Farm commissioner, N B Singh said sugarcane cultivation may fall 2.4%. This may trigger even bigger imports next year by India, which is already a big buyer and a key factor behind the surge in global sugar prices this year.
But Singh said cotton cultivation was higher this year, and if the monsoon rainfall was adequate in coming weeks, he did not expect a loss in output of crops other than rice.
“Prospects are not as bad as expected earlier,” he told reporters after the weather office made a rosy forecast.
Weak June rainfall has reduced the water level in India’s main reservoirs by more than half, limiting the prospects of irrigating winter-sown wheat and rapeseed crops, and reducing hydropower supply by 10%, government officials said.
While hydropower accounts for a quarter of India’s power generation, power supply has been further depleted by a severe shortage of coal in the country.
The shortage has boosted the use of standby power generation using liquid fuel, which helped raise India’s June domestic oil product sales by 14%.
Officials said they expected reservoirs to fill up as rainfall has improved.
The weather office forecast widespread rains in the next five days in most regions of India.
In the week to 15 July, the key soybean-producing regions in central India as well as sugarcane, cotton and groundnut producing areas in western India received normal or excessive rains, data from the weather office showed.
Rainfall in the week was 6% more than the long-term average. For the 1 June - 15 July period it was 27% below normal, improving from a deficit of 36% up to 8 July.
Rains were inadequate in Uttar Pradesh, the top sugarcane producing state.
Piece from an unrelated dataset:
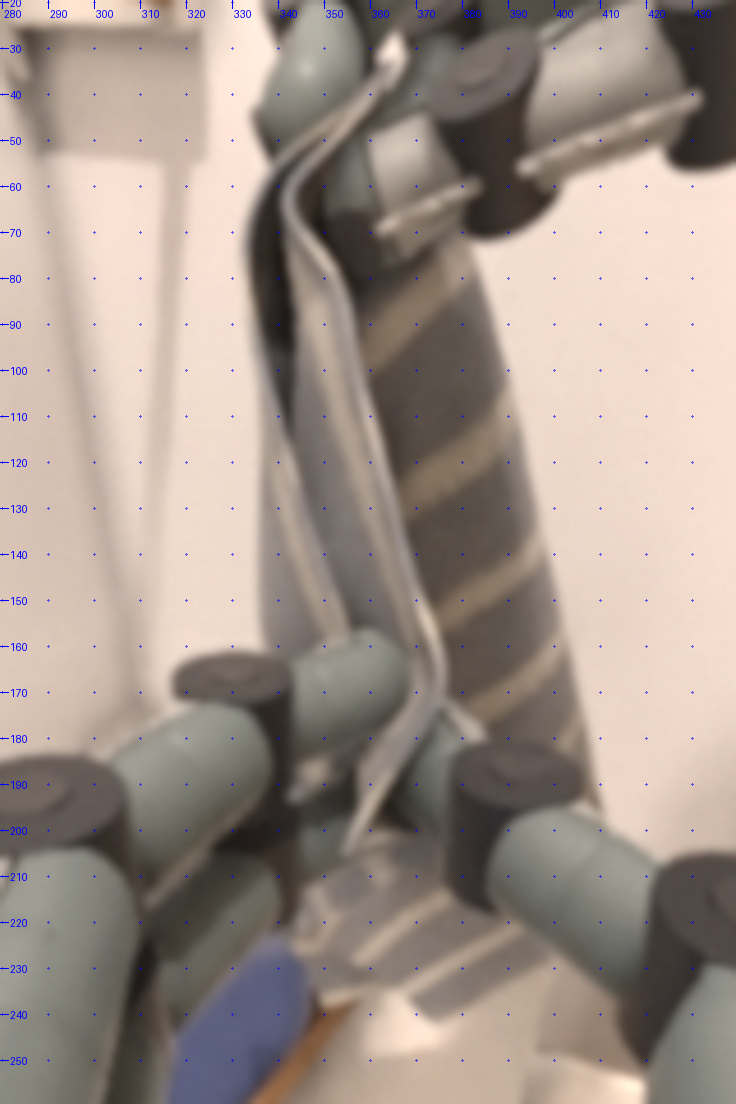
Haryana and Punjab, where farmers have stepped up sowing of premium rice grades that need less water, also received meagre rain, but the states have good irrigation.
Farm minister Sharad Pawar said crop sowing had accelerated.
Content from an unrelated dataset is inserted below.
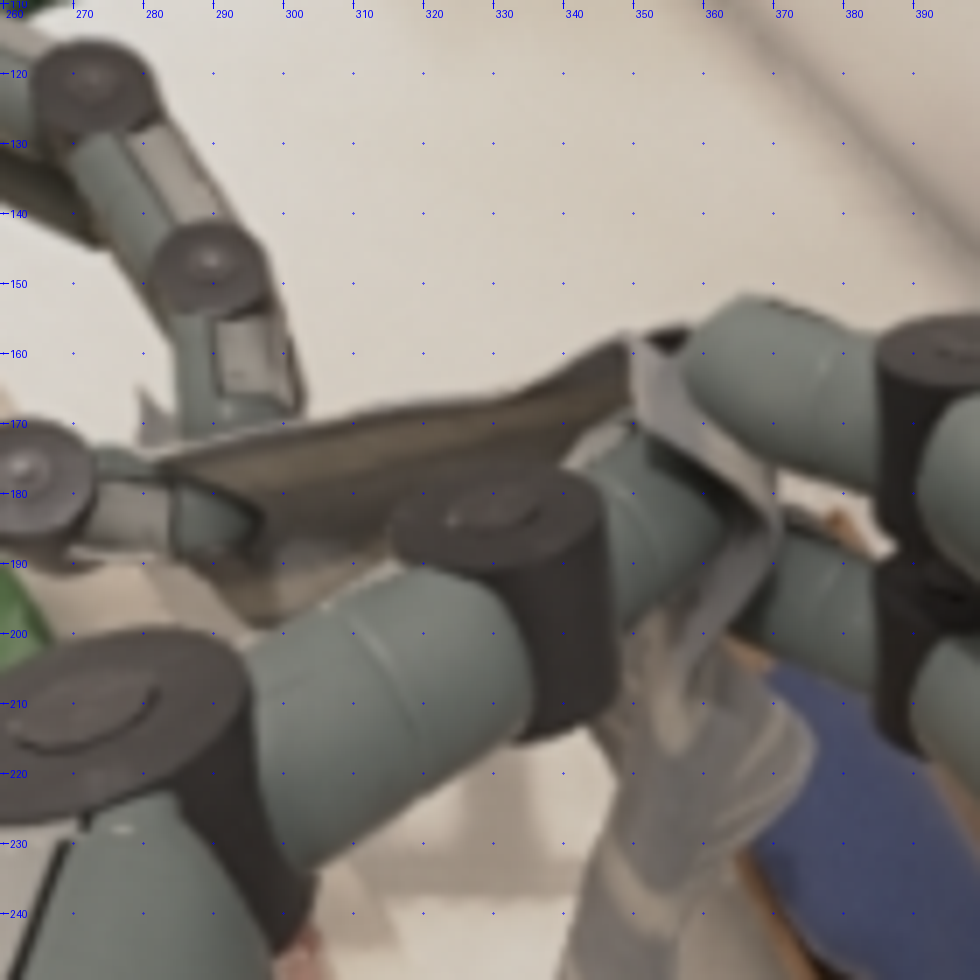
“There has been substantial improvement in planting as rains have improved in the last one week,” he said.
The weak start to the vital June-September monsoon rains had stoked fears of crop failure, encouraging the government to ban wheat exports and prepare contingency plans.
While the monsoon rains have picked up, progress has been uneven, causing floods in some areas and drought in some districts which are not major crop producers.
In the coastal Orissa state floods and heavy rains have killed 23 people, hit cargo handling at the Paradeep port, and reduced rice sowing to a third of the target.
The weather office expects heavy rains in the next two days in the western Gujarat state, a key cotton and oilseeds producer, and many places in Madhya Pradesh where soybean is being planted.